This online shoebox contains random pictures, notes, whatever. I've been a professional writer-photographer for so many years now. It's a damn good excuse to carry a camera around.

Posted By Lester V Ledesma
A carabao takes in the scenery (and a drink of water) in Legazpi, Albay:


Photo shot with a Nikon FG-20, Agfa APX 100 developed in Rodinal.

Posted By Lester V Ledesma

An excerpt from my article in Asian Photography Magazine:

"Just before I enter town, I spot a group of monks resting under a tree. The scene is so pretty that I slam on the brakes, and quickly approach them with my camera to take a few frames. These orange-robed, bare-headed guys must be amused by my presence, but they simply smile while I take their picture. Afterwards, we chat a bit and - believe it or not - exchange Facebook accounts. It is well past sundown when I finally reach my hotel. I may be tired and hungry but I don't mind one bit, for I am totally enchanted by this land and its people."

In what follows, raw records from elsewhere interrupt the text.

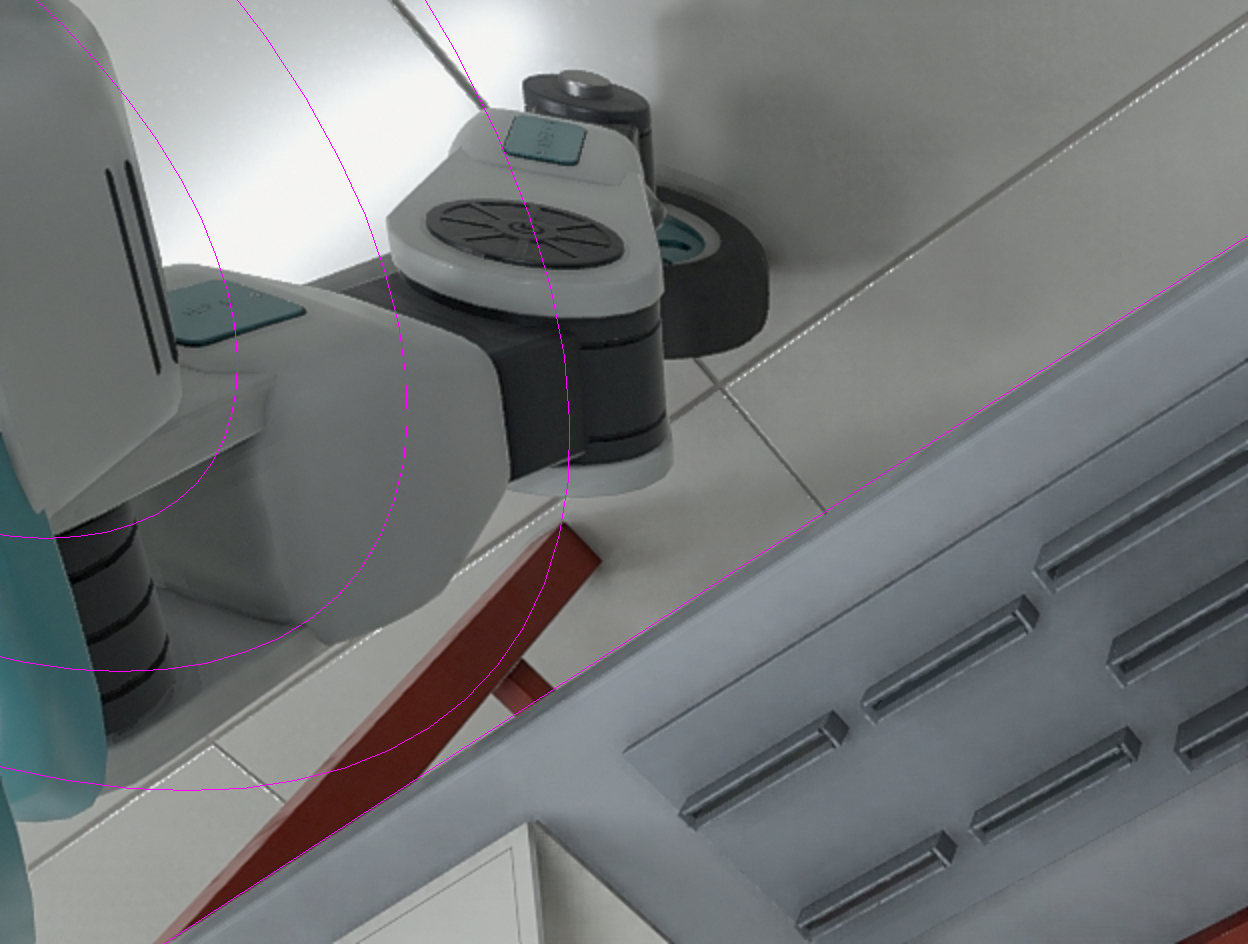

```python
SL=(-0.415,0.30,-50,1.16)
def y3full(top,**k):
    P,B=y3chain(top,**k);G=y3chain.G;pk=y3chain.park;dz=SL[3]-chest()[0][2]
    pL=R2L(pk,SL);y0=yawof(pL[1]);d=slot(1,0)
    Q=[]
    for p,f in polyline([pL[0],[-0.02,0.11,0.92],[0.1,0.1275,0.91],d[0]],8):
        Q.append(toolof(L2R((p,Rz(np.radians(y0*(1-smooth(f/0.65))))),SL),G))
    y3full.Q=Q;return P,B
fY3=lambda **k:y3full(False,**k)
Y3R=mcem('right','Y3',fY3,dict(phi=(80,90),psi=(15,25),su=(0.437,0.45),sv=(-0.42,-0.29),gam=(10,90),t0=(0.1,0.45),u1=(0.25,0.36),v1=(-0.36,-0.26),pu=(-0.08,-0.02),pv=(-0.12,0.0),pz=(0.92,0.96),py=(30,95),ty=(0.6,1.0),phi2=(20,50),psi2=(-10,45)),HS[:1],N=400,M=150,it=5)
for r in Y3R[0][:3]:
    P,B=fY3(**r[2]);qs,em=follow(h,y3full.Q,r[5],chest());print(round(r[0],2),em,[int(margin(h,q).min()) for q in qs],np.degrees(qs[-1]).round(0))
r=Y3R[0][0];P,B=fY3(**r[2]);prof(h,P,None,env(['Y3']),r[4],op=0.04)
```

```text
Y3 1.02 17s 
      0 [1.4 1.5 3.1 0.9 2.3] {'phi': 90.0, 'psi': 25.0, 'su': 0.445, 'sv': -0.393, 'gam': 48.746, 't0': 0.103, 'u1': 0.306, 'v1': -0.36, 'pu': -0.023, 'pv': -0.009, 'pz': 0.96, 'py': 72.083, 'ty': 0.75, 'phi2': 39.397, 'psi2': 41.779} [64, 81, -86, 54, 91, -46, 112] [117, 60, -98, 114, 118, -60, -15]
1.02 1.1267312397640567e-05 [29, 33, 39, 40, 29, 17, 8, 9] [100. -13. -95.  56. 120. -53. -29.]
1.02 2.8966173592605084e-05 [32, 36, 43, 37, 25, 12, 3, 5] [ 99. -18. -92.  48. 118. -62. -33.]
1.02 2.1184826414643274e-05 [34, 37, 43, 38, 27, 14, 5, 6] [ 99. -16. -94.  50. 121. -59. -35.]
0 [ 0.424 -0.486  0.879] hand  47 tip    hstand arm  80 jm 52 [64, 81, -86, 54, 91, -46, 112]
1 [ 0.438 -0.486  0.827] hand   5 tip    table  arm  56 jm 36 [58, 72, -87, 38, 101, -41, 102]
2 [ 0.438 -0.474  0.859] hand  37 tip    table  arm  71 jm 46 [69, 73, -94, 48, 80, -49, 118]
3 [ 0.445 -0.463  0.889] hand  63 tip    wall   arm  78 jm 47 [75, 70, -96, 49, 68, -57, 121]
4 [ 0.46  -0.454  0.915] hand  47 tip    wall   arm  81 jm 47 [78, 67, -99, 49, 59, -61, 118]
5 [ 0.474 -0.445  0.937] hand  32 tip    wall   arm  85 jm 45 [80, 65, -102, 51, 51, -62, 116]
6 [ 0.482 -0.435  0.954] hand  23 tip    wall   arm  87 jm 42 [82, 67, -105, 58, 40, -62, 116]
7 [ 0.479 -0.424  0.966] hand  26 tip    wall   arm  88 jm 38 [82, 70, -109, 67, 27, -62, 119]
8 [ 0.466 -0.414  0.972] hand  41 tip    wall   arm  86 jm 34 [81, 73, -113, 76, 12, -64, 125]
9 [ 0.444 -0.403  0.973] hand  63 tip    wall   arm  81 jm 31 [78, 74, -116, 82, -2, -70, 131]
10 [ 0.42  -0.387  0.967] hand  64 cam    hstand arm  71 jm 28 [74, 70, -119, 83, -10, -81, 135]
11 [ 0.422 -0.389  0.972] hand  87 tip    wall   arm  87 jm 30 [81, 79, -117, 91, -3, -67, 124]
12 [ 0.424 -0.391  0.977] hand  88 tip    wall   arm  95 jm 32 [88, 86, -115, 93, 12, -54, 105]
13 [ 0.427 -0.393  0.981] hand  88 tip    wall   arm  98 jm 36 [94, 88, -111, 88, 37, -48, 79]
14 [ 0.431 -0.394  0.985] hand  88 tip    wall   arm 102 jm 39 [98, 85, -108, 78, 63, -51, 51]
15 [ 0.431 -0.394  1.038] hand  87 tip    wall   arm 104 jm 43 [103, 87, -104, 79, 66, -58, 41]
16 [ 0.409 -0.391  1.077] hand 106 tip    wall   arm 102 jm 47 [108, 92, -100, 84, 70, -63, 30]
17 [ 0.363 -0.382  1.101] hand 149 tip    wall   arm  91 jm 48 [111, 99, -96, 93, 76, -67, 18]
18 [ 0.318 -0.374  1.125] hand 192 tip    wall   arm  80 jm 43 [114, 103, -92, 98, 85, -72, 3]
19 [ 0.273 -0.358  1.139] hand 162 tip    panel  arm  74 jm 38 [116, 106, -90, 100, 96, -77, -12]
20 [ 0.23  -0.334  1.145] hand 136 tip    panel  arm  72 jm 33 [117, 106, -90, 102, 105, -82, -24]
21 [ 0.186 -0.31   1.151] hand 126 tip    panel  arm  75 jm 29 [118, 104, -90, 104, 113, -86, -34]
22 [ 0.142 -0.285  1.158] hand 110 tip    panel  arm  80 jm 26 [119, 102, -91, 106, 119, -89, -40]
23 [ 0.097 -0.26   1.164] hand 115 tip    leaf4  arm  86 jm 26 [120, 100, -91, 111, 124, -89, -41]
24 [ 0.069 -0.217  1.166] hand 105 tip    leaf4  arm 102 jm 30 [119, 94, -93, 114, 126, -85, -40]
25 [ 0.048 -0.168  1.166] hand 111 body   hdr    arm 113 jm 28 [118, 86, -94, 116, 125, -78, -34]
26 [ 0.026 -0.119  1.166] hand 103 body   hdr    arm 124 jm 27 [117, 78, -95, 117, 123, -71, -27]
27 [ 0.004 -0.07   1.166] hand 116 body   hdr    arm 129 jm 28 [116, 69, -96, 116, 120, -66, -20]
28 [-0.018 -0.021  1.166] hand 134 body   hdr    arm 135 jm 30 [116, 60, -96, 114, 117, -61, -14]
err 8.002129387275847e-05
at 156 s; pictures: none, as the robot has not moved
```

This was a dream assignment from Fah Thai Magazine: to traverse to the mountains of northern Thailand to cover this country's growing coffee industry. For almost a week I barrelled down dirt roads on a 4x4 with my guide Scott, photographing this crop's fascinating journey from the plantation to the cup. At Doi Chaang we saw Lissu coffee pickers at work on fields blooming with bright red Arabica cherries. In Doi Mae Salong we trekked through tea plantations and interviewed farmers who descended from lost Kuomintang armies.


And of course, there was the coffee itself - sweet, full-bodied and smoky, with hints of berries and brown sugar. Made by Akha ladies who poured cappucinos with picture-perfect latte art, in wifi-enabled huts in the middle of nowhere. Screw blue mountain - coffee heaven is right here in Southeast Asia.


Excerpts from my article in Cebu Smile Magazine:

"Of all the ways to see the Albay countryside, the bird’s eye view has got to be the most exhilarating. Imagine being strapped to your seat beside a wide open window, with a spinning propeller above you and all of creation underneath. A helicopter ride offers that rare chance to see God’s perspective on things."


"This being the land of Mayon, one can easily guess where the flight path often leads. There are no long-winded pre-flight rituals on this trip. You just get on the aircraft, warm up the engine and go. From the helipad at Legazpi, your pilot heads to the volcano’s base and then up the mountain, till you're face to face with Lady Mayon herself. From above, the verdant greens show the scars of centuries of lava flows. The scorched earth seems to get blacker, the volcanic moonscape more sinister. Then there is the crater itself, its ashen surface blanketed with moisture and sulphur fumes. This is shock and awe at 8,000ft."

Posted By Lester V Ledesma
On a moonless night, you can barely see her perfect shape:

Mayon Nite

Look hard enough, though, and you'll see her glowing crater.

Posted By Lester V Ledesma
The bell tower of Cagsawa Church is all that's left of this town, after Mayon Volcano erupted in 1814:


Posted By Lester V Ledesma
What happens when you put a camera in the hands of Legazpi's Trick Shot Boys?


They'll put a rock on your finger, as they did to my colleague Adi the Art Director:


These kids live around the Cagsawa Ruins, and they know their stuff well. They can operate any camera - even my big, black EOS 7D - with ease, coaxing out perspective trick shots like these, no Photoshop needed. They'll make you blow the smoke over Mayon, or lean on a tiny-looking Cagsawa ruin, or fly high over the Albay countryside. The shots are funny as hell :)

The kids say they just learned on their own. But I think somebody must have taught them their tricks. Whoever this somebody is - I wanna buy you a beer!